Short-Term Exposure to Air Pollutants Ups MI Risk: Meta-Analysis

February 15, 2012

February 15, 2012 (Paris, France) — The risk of MI went up significantly with rising concentrations of most of major air pollutants included in a new meta-analysis of studies in which pollution-exposure times were measured for no more than a week [1]. The individual culprits included carbon monoxide and sulfur dioxide but not ozone, which appeared unrelated to MI risk.

"Compared with traditional cardiovascular risk factors such as tobacco use, hypertension, or diabetes, the relative risks of myocardial infarction [observed in the meta-analysis] are rather low," observed lead author Dr Hazrije Mustafic (University Paris Descartes, France) for heartwire .

"But the difference is in the level of exposure. For example, in France, 20% of the adult population smokes, but the entire population is exposed to air pollution." So with the pollutants, she said, "the risk is low at the individual level, but if you consider the entire population, the impact is not negligible."

Moreover, observed Mustafic, "the majority of studies included in our meta-analysis were conducted in countries where concentrations of air pollutants are less than [World Health Organization] WHO recommendations. Yet even under those conditions, we found significant associations."

The meta-analysis, which is published in the February 15, 2012 Journal of the American Medical Association, examined studies of MI risk with exposure to at least one air pollutant for up to seven days. The number of studies per pollutant ranged from 13 for particulate matter (PM) of <2.5 µm in diameter (PM2.5) to 21 for nitrogen dioxide.

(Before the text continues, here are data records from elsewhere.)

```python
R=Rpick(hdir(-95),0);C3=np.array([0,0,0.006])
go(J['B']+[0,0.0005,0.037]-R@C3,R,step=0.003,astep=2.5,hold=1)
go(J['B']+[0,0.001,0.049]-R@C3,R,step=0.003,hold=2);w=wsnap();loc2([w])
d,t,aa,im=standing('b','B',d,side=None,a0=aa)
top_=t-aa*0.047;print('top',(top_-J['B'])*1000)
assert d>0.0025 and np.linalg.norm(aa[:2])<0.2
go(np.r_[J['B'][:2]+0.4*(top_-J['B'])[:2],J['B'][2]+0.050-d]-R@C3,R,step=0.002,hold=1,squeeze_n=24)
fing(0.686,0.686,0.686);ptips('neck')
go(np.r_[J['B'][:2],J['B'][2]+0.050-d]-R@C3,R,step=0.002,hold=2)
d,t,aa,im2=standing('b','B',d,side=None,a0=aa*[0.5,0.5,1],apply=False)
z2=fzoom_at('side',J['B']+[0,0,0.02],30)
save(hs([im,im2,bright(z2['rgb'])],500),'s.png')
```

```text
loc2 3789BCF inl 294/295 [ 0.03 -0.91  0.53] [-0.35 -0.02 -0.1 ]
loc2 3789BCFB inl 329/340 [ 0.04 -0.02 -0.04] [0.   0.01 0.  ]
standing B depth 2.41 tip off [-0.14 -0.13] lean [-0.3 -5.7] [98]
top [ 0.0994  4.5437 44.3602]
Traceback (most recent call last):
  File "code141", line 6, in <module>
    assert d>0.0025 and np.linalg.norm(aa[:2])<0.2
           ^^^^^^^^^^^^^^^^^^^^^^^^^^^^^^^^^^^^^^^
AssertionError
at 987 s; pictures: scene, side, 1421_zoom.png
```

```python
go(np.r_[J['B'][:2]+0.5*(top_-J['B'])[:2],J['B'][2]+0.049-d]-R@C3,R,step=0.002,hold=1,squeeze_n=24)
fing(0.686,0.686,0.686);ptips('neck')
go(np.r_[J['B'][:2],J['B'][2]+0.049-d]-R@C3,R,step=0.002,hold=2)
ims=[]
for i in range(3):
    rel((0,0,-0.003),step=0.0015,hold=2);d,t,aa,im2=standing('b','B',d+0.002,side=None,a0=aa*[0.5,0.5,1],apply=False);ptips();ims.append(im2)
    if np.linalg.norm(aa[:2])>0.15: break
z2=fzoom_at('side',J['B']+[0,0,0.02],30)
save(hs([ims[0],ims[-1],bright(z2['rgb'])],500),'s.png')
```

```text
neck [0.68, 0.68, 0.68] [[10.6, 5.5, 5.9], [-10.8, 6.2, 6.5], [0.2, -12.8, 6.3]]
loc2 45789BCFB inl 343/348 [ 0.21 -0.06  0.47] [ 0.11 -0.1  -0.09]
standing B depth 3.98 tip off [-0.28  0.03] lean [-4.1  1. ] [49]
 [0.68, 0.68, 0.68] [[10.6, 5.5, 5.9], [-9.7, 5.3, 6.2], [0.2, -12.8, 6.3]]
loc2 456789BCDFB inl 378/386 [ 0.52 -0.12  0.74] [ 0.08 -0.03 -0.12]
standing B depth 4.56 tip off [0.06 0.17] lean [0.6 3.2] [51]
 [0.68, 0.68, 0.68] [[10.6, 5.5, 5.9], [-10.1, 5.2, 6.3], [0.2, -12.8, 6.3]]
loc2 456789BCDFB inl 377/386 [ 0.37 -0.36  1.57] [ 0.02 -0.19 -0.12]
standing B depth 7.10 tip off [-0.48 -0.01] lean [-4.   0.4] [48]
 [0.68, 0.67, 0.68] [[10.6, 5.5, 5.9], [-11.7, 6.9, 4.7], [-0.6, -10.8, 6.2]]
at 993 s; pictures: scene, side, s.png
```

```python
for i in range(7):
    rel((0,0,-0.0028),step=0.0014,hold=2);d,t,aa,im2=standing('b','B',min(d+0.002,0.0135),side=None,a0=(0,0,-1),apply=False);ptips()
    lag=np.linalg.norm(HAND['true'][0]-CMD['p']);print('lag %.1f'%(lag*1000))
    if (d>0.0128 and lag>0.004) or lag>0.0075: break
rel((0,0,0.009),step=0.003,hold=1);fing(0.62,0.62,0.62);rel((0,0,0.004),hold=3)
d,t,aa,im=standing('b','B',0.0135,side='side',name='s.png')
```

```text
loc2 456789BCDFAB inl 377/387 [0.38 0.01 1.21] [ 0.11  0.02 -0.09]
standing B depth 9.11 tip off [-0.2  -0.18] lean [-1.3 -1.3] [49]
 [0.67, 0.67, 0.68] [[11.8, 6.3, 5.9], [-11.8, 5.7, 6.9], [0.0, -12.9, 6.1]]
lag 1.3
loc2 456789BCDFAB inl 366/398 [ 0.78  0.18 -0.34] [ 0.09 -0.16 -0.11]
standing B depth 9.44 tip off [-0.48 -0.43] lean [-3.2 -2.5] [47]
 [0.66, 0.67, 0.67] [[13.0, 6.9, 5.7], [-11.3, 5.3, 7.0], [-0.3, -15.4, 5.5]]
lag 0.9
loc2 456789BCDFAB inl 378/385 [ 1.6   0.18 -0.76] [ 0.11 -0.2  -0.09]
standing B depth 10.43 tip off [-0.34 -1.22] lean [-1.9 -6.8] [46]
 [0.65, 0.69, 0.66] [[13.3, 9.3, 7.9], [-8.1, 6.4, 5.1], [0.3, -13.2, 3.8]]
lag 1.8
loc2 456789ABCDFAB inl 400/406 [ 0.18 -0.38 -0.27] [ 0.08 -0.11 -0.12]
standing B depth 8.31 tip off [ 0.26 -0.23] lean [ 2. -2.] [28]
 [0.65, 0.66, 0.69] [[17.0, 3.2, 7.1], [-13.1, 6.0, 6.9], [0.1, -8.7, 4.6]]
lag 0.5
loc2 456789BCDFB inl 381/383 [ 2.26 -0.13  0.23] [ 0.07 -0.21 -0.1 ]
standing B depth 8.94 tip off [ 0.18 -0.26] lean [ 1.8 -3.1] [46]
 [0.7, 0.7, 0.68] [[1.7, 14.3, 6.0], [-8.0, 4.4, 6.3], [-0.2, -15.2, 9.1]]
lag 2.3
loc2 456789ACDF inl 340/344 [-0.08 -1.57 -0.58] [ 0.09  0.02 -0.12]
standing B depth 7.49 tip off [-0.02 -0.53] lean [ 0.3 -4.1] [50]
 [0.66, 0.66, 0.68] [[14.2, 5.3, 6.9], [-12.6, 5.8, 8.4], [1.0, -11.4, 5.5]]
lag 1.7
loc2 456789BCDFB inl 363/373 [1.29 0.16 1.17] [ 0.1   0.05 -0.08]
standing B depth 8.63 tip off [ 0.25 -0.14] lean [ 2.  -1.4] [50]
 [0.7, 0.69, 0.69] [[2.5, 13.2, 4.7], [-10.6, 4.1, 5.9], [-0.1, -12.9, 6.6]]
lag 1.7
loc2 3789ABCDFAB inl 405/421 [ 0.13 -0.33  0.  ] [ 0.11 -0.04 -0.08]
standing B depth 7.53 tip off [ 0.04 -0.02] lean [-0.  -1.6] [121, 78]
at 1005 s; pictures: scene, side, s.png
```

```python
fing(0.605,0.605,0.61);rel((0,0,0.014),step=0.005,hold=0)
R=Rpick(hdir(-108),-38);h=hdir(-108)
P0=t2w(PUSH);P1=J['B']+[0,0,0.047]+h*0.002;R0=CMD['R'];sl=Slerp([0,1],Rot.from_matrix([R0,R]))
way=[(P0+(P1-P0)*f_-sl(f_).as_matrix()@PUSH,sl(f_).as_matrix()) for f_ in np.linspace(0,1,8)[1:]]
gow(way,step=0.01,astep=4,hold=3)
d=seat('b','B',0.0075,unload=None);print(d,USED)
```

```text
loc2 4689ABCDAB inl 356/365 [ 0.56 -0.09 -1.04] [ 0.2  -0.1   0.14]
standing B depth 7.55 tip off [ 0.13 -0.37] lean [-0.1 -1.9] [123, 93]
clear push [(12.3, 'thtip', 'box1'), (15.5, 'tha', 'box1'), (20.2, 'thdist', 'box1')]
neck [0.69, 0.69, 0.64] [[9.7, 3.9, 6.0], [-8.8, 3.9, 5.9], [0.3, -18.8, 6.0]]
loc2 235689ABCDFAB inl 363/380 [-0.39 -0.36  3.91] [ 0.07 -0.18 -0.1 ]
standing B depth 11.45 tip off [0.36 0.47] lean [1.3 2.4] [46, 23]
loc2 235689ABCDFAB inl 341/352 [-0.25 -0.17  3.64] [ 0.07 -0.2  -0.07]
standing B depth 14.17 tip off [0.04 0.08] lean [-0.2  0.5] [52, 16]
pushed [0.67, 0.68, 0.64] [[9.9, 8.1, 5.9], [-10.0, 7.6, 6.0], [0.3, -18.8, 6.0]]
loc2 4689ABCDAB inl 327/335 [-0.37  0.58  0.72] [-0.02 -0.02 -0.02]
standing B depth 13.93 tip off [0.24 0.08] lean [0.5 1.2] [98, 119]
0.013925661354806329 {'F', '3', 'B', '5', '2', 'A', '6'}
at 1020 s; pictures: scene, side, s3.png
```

All of the individual air pollutants in the analysis except ozone showed a significant bump in MI relative risk for every increment in concentration. The increments were 10 µg/m3 for all pollutants except carbon monoxide, for which the increment was 1 mg/m3.

Relative Risk (95% CI) for Acute MI Following Up to One Week of Exposure to Pollutants, Per Increment in Concentration*

Pollutant (increment) RR (95% CI) p
Carbon monoxide 1.048 (1.026–1.070) <0.001
Nitrogen dioxide 1.011 (1.006–1.016) <0.001
Sulfur dioxide 1.010 (1.003–1.017) 0.007
PM10 1.006 (1.002–1.009) 0.002
PM2.5 1.025 (1.015–1.036) 0.004
Ozone 1.003 (0.997–1.010) 0.36

*10 µg/m3 for all pollutants except carbon monoxide (1 mg/m3)

PM10=particulate matter <10 µm in diameter

PM2.5=particulate matter <2.5 µm in diameter

Mustafic and her coauthors point to several potential mechanisms that might trigger an MI with short-term exposure to air pollution. They include induction of systemic inflammation, dysregulation of the cardiac autonomic system, increased blood viscosity, vasoconstriction or vasospasm, and promotion of arrhythmias. Experimental evidence suggests a number of mechanisms are probably involved, they write.

Ozone didn't emerge from the meta-analysis as a significant influence on MI risk, at least with short-term exposure, probably because its concentrations in the atmosphere are highly dependent on the brightness of solar radiation as a driver of photochemical reactions, according to the report. "And no study has adjusted for brightness," said Mustafic.

Mustafic had no disclosures. Disclosures for the coauthors are listed in the paper.